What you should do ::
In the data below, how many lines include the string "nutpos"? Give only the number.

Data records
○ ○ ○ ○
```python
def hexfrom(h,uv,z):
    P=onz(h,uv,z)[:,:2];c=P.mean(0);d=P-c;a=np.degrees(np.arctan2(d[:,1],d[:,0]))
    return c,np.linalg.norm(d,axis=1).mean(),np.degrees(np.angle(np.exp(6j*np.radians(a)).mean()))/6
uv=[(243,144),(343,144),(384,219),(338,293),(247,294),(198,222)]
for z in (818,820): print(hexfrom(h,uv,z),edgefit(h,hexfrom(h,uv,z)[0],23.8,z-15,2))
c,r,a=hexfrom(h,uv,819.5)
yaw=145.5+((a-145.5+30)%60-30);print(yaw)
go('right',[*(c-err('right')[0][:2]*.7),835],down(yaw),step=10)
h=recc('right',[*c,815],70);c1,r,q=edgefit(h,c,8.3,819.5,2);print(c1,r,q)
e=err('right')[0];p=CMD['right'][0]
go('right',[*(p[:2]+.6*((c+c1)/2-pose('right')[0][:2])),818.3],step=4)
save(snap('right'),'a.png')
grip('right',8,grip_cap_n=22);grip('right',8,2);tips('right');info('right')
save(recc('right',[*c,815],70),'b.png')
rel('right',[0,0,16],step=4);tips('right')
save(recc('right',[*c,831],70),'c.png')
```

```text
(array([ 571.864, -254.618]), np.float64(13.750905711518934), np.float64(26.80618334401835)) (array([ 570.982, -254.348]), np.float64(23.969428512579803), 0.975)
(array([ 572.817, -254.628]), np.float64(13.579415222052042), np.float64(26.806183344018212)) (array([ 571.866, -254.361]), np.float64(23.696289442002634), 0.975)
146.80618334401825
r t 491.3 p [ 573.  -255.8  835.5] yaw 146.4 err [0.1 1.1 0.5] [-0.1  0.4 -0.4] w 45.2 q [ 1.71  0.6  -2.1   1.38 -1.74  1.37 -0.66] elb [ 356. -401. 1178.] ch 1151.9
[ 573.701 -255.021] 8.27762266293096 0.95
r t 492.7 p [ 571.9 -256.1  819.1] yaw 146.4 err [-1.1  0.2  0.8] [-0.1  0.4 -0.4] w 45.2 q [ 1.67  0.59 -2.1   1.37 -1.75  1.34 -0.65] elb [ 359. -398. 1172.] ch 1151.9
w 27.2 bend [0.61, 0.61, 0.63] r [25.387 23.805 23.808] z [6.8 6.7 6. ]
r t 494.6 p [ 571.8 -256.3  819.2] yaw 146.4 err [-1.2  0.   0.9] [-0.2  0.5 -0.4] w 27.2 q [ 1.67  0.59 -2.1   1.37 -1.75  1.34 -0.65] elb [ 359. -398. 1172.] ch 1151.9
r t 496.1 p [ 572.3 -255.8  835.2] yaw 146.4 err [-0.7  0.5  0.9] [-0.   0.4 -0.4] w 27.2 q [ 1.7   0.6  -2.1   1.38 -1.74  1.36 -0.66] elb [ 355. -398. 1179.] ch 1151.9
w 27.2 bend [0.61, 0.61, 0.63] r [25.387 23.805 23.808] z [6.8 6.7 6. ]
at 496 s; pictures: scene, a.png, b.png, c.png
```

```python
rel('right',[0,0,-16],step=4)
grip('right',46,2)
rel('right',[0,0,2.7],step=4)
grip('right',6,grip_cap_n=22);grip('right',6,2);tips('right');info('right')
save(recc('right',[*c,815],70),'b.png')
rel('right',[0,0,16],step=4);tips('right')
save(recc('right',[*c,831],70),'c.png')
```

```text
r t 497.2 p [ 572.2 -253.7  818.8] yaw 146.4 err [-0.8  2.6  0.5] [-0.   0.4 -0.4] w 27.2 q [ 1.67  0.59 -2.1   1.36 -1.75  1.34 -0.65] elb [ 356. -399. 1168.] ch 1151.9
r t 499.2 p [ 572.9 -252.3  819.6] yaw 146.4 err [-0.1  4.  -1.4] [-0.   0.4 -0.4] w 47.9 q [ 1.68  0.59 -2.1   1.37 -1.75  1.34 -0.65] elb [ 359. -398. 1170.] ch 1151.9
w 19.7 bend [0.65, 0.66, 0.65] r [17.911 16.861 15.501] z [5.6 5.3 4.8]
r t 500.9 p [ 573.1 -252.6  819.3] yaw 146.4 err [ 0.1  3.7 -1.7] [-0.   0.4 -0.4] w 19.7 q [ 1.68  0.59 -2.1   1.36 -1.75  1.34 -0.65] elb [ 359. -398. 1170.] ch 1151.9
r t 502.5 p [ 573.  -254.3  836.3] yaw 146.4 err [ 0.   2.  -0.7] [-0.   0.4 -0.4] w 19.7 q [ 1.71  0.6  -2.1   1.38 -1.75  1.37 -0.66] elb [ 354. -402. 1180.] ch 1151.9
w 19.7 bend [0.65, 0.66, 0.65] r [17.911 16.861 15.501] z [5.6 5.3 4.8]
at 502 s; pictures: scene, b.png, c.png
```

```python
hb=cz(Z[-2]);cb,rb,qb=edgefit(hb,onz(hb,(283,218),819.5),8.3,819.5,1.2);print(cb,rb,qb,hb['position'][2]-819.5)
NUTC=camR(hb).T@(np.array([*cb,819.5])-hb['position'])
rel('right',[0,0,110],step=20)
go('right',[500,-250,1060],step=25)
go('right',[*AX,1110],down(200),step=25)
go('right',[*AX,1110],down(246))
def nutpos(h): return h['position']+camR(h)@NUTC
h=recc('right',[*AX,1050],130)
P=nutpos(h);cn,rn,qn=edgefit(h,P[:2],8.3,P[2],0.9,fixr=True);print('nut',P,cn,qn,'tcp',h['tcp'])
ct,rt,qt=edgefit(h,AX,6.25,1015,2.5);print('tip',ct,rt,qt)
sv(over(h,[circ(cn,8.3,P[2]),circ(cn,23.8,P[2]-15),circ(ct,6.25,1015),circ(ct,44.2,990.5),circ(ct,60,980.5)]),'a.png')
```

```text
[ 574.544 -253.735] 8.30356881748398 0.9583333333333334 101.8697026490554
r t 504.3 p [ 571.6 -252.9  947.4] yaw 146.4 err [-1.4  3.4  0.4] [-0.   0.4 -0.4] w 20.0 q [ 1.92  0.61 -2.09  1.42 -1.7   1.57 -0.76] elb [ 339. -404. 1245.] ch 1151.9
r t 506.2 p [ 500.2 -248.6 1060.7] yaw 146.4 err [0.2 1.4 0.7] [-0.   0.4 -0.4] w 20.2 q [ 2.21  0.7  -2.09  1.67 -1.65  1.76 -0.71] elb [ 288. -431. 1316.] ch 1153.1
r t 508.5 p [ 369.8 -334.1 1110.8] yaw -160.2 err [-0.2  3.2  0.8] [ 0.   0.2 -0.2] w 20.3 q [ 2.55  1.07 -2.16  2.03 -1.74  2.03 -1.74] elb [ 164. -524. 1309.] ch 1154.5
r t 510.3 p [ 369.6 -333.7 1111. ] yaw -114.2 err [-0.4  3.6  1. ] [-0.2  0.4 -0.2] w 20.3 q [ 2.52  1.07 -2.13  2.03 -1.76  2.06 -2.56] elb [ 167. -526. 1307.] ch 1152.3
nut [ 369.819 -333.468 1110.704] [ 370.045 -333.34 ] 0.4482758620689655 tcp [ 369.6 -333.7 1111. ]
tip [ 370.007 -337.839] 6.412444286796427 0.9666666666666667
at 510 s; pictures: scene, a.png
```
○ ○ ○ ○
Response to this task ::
2